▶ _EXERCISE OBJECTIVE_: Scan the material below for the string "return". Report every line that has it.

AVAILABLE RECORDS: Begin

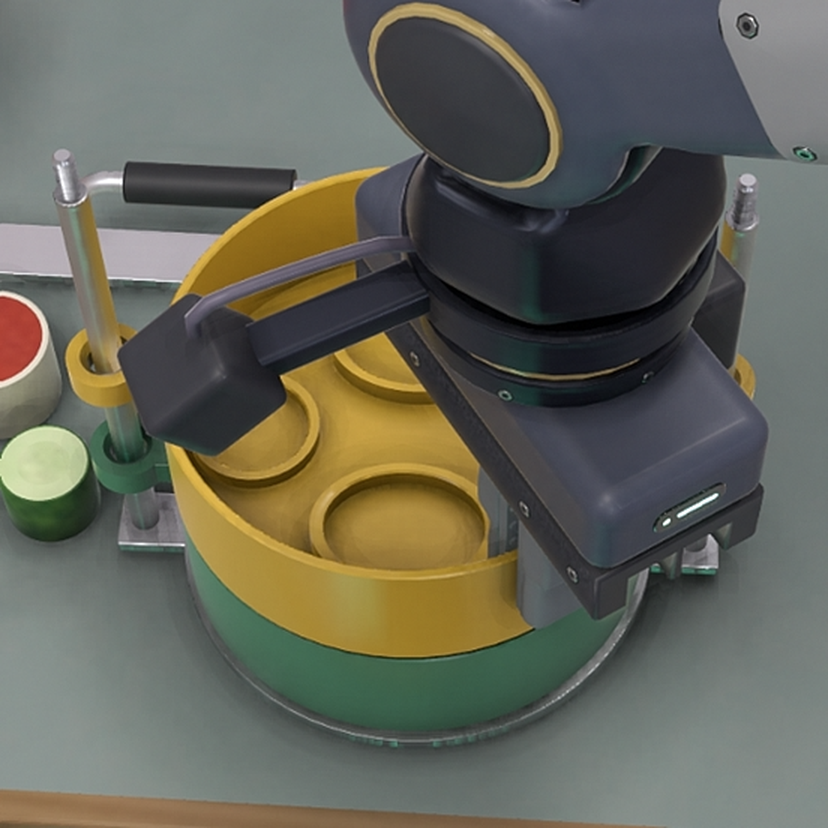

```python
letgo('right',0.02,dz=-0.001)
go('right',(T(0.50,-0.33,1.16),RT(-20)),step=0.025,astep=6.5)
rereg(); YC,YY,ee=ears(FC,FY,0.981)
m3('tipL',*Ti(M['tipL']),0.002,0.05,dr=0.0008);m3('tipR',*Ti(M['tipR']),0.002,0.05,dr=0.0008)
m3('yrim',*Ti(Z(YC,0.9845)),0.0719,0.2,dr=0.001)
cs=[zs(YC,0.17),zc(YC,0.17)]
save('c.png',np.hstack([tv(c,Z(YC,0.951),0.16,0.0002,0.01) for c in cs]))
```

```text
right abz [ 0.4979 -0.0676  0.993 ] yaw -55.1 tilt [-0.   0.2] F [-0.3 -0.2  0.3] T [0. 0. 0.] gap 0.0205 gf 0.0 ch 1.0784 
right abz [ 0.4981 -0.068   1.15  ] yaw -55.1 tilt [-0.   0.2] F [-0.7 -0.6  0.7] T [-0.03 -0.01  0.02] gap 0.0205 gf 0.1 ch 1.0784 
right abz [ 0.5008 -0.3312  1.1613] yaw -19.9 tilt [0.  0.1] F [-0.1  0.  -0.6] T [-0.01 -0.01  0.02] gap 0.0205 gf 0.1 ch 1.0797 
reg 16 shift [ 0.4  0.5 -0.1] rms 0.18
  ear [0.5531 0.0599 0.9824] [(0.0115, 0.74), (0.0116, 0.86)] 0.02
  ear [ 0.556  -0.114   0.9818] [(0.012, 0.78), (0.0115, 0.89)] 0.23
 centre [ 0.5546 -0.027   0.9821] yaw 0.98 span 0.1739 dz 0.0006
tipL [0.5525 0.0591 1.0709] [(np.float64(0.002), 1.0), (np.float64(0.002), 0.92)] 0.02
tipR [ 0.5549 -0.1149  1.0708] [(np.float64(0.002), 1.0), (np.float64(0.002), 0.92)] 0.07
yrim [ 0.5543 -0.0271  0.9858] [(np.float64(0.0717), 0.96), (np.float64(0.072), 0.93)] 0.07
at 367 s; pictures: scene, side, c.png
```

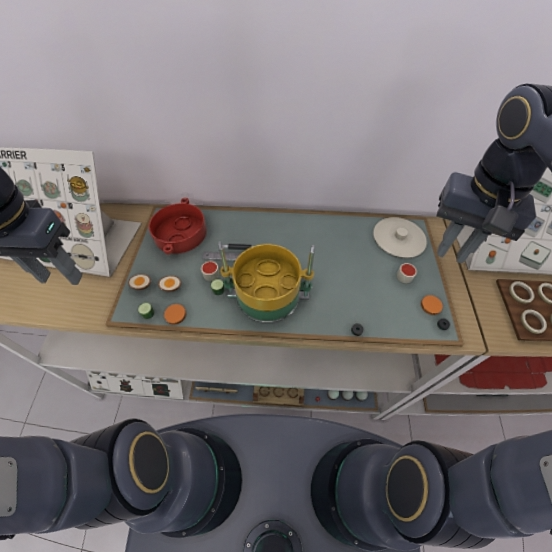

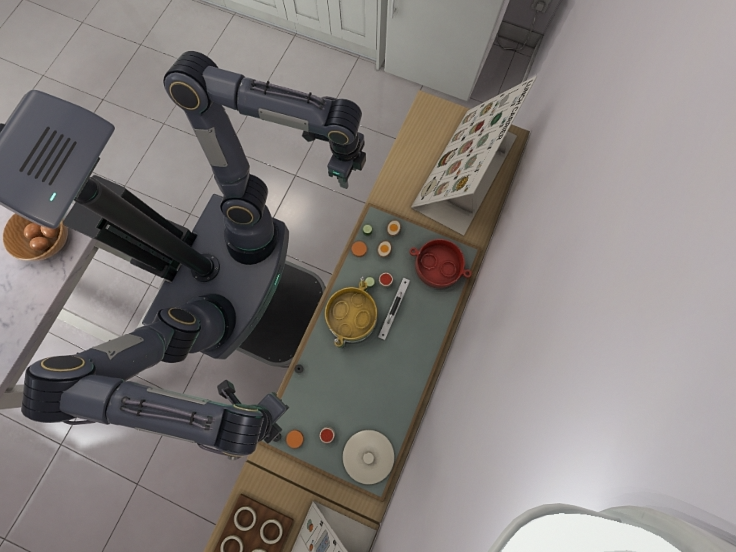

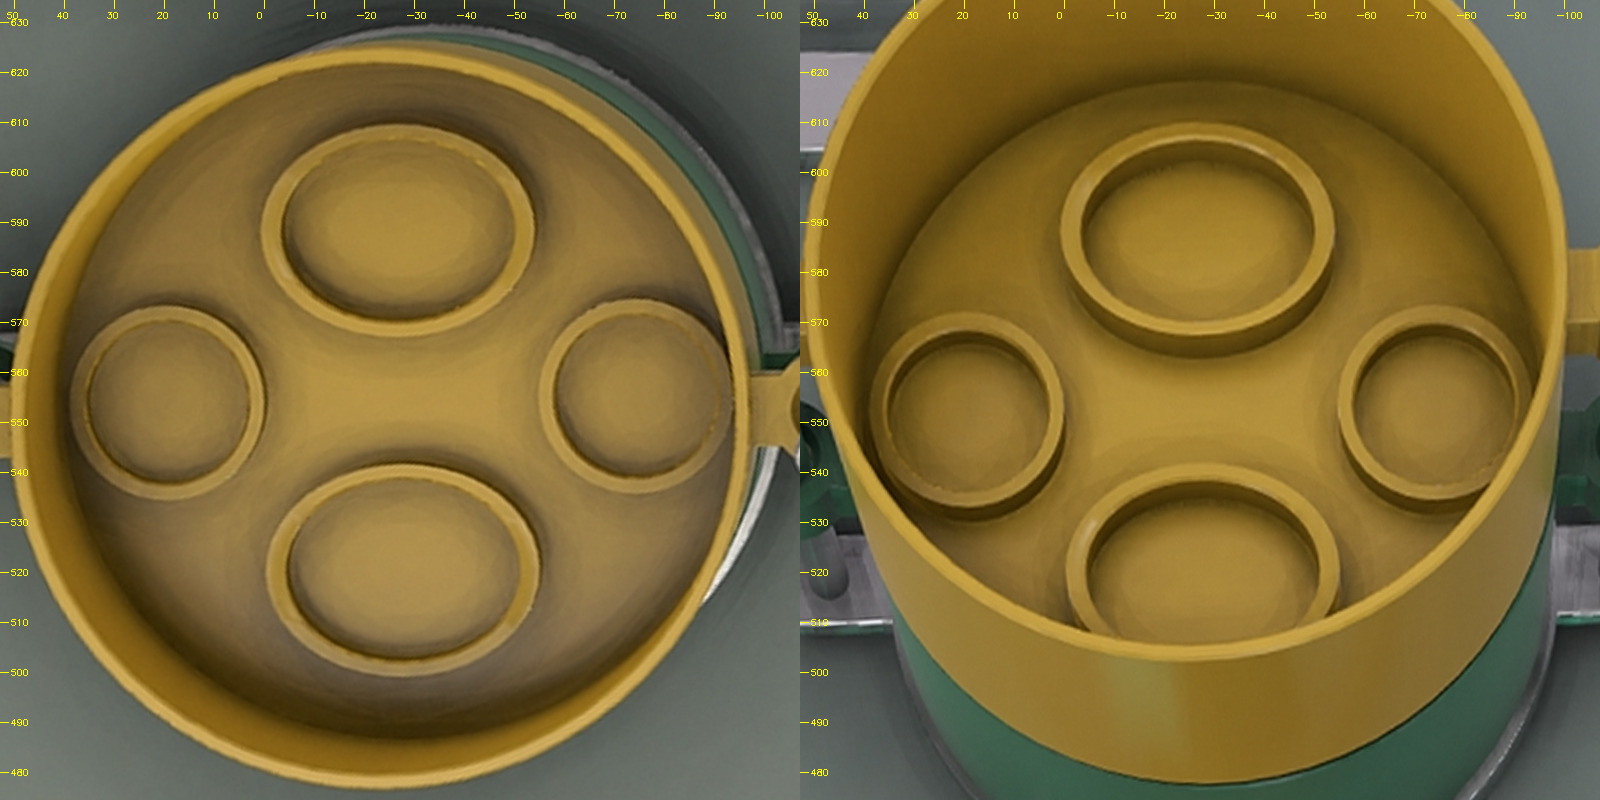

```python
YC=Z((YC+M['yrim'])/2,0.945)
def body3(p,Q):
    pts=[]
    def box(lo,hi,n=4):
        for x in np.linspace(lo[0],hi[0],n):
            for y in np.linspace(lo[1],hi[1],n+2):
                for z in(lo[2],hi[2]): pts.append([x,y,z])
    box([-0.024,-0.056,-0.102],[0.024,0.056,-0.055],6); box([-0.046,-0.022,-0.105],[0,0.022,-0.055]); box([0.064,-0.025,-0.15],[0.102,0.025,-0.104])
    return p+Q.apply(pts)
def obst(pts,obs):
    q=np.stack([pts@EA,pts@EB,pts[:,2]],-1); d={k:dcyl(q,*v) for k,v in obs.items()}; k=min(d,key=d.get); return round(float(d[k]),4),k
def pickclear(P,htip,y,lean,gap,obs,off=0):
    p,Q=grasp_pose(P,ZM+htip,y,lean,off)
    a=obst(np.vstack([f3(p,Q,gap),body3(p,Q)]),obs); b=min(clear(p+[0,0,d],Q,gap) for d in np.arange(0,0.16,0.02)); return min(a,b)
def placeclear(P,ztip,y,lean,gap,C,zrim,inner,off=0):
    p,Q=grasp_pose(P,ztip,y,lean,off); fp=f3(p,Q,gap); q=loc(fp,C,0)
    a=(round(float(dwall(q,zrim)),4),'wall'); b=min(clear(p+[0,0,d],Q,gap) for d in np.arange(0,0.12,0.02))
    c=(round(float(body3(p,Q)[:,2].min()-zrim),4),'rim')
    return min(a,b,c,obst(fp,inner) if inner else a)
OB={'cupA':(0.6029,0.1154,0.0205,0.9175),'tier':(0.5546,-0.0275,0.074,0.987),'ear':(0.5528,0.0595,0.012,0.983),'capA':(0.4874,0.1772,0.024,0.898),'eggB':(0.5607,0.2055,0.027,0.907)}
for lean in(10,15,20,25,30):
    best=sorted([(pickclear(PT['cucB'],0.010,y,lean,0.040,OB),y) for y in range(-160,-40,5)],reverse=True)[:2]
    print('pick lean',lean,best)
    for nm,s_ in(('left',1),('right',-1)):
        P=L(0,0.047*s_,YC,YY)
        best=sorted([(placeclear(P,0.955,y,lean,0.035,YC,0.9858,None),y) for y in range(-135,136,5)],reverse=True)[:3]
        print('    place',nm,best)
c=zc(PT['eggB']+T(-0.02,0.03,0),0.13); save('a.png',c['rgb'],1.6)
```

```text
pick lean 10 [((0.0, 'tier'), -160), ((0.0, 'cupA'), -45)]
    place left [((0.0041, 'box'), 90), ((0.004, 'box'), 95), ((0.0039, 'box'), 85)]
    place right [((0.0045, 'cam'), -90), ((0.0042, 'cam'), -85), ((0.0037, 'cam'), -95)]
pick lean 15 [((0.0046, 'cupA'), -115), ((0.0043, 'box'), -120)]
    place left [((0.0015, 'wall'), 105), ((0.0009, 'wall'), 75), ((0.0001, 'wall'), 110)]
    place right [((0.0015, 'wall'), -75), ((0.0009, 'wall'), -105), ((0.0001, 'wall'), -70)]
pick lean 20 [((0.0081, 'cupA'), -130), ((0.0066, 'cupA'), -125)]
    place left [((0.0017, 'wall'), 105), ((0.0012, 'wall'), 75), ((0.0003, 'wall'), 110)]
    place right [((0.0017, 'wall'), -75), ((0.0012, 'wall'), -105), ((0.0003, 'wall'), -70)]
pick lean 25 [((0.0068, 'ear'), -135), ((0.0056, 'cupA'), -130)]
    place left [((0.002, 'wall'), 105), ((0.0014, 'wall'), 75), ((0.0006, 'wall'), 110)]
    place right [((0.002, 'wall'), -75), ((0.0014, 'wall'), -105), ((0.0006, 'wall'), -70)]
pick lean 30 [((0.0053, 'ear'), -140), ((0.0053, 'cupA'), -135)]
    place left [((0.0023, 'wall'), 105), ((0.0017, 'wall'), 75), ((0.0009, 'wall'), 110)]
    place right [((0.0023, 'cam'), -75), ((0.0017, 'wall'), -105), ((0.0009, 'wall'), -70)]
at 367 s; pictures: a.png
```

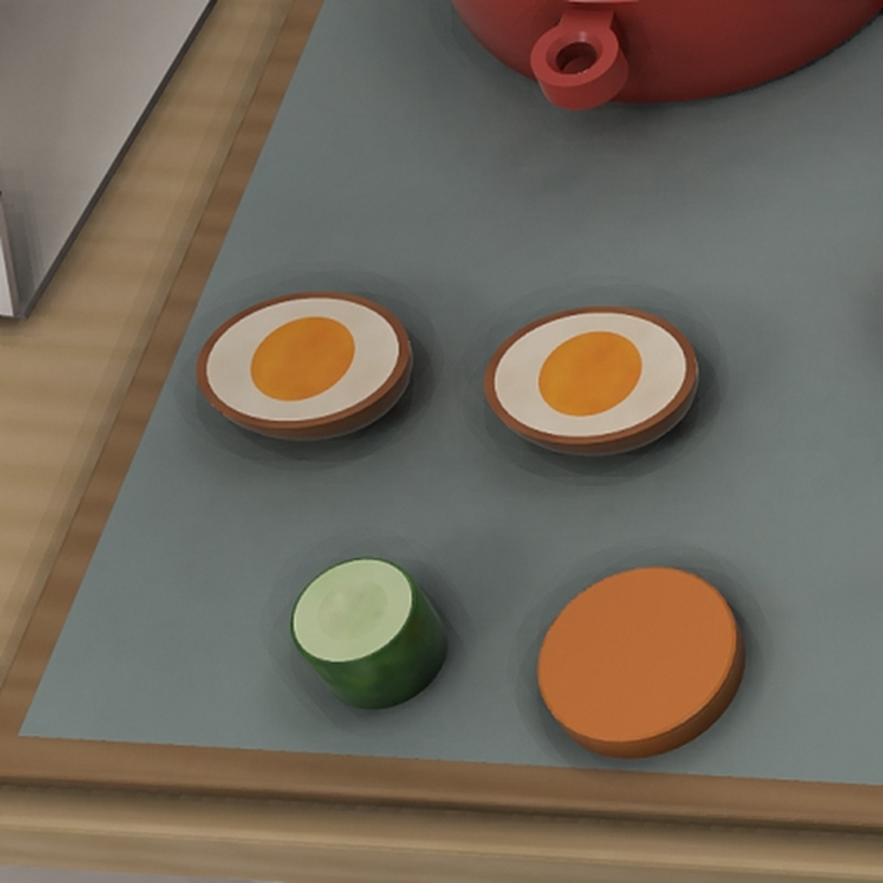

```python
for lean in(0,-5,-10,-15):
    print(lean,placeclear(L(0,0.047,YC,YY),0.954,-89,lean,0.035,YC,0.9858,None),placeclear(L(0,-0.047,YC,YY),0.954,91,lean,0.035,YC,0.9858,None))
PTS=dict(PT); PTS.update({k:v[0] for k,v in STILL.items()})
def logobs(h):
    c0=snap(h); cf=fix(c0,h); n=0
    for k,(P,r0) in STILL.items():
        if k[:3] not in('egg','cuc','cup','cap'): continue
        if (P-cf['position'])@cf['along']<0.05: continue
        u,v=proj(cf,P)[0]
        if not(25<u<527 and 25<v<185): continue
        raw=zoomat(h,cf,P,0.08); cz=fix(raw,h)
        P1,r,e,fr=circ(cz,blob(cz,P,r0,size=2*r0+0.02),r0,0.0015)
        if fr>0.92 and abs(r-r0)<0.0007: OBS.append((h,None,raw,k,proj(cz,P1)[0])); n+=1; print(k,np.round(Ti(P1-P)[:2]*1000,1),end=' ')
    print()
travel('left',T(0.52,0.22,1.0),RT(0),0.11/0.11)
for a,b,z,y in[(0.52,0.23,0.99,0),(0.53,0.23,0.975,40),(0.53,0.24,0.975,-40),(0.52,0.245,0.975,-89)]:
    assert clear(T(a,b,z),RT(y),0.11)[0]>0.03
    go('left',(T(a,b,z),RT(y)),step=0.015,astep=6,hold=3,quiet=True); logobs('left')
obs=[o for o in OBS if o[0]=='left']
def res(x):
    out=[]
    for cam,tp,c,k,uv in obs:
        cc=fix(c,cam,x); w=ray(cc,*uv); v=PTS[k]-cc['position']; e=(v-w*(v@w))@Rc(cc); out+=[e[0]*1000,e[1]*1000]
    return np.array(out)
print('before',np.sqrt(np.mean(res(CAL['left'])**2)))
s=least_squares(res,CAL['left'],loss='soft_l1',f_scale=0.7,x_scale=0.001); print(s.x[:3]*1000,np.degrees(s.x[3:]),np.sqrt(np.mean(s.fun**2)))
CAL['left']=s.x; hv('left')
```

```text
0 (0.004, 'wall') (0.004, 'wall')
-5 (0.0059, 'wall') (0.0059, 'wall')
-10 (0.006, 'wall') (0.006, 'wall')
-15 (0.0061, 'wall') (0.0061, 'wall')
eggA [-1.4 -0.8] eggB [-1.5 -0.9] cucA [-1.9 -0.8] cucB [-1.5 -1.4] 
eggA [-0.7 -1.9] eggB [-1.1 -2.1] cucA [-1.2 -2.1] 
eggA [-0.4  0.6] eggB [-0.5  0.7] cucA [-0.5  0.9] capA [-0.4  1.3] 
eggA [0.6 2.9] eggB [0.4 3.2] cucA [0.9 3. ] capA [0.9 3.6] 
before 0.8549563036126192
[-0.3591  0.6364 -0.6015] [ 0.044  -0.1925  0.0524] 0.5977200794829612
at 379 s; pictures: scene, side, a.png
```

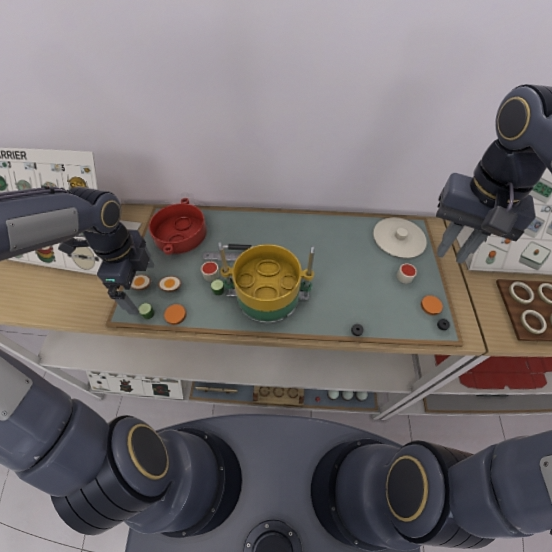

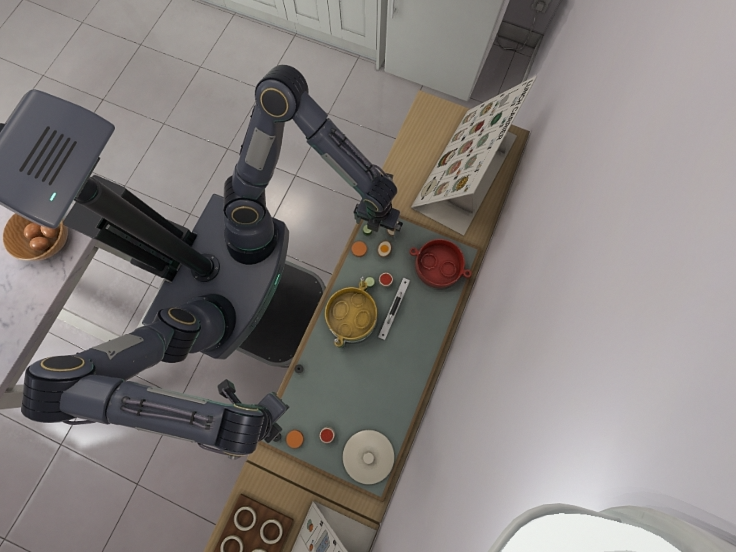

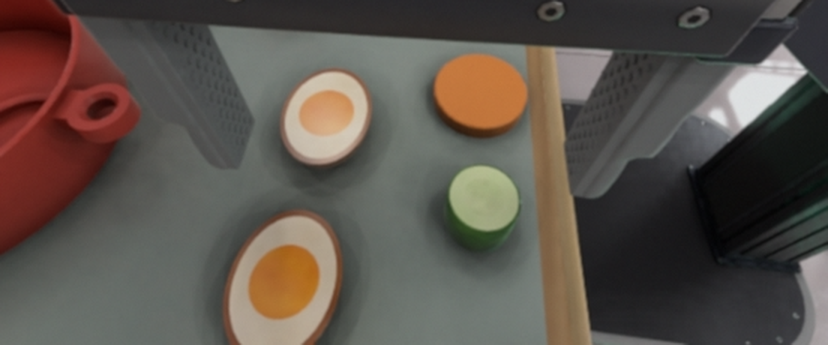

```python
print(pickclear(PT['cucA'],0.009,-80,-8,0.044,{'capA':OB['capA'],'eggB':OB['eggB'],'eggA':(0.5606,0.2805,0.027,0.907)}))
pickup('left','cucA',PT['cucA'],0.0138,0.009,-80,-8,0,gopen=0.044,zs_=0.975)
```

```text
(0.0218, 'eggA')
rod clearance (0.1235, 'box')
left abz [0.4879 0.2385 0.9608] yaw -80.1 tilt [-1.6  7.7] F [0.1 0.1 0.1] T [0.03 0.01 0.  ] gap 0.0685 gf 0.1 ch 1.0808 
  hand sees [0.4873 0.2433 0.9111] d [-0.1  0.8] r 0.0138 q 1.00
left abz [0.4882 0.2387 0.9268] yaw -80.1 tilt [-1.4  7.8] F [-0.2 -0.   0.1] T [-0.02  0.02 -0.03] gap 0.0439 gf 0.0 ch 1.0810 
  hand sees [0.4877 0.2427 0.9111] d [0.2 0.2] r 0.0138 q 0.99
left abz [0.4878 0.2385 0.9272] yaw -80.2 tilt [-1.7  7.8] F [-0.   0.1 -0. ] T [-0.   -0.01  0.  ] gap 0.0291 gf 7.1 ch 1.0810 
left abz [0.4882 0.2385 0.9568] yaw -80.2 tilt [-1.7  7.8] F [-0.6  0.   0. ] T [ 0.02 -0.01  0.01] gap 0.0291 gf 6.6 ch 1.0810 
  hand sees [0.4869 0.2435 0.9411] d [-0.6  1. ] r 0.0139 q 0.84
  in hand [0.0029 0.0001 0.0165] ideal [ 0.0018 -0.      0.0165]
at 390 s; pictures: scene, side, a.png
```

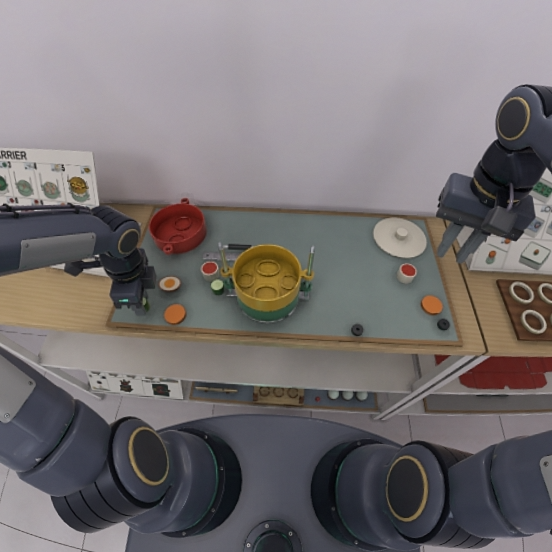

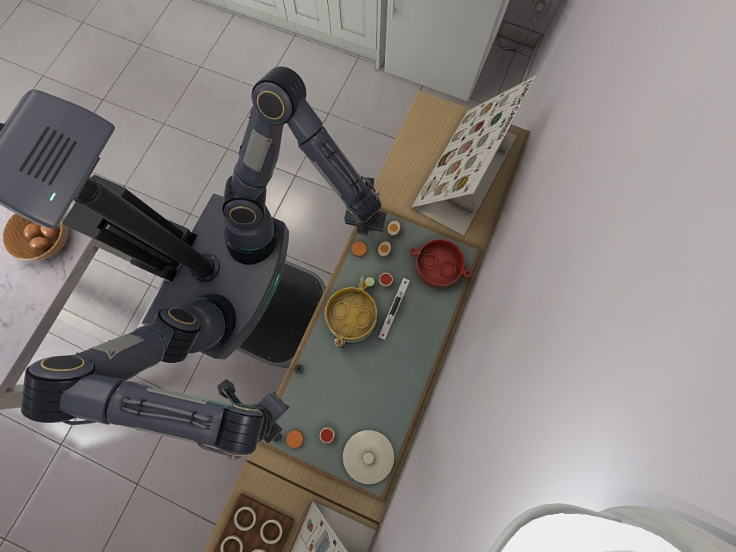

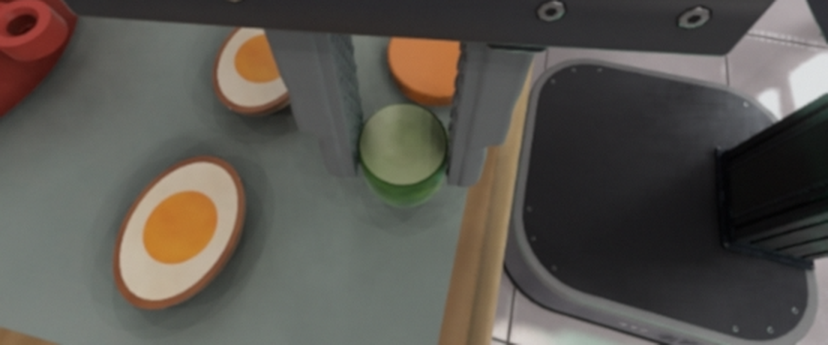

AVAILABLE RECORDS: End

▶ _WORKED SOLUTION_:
    return p+Q.apply(pts)
    q=np.stack([pts@EA,pts@EB,pts[:,2]],-1); d={k:dcyl(q,*v) for k,v in obs.items()}; k=min(d,key=d.get); return round(float(d[k]),4),k
    a=obst(np.vstack([f3(p,Q,gap),body3(p,Q)]),obs); b=min(clear(p+[0,0,d],Q,gap) for d in np.arange(0,0.16,0.02)); return min(a,b)
    return min(a,b,c,obst(fp,inner) if inner else a)
    return np.array(out)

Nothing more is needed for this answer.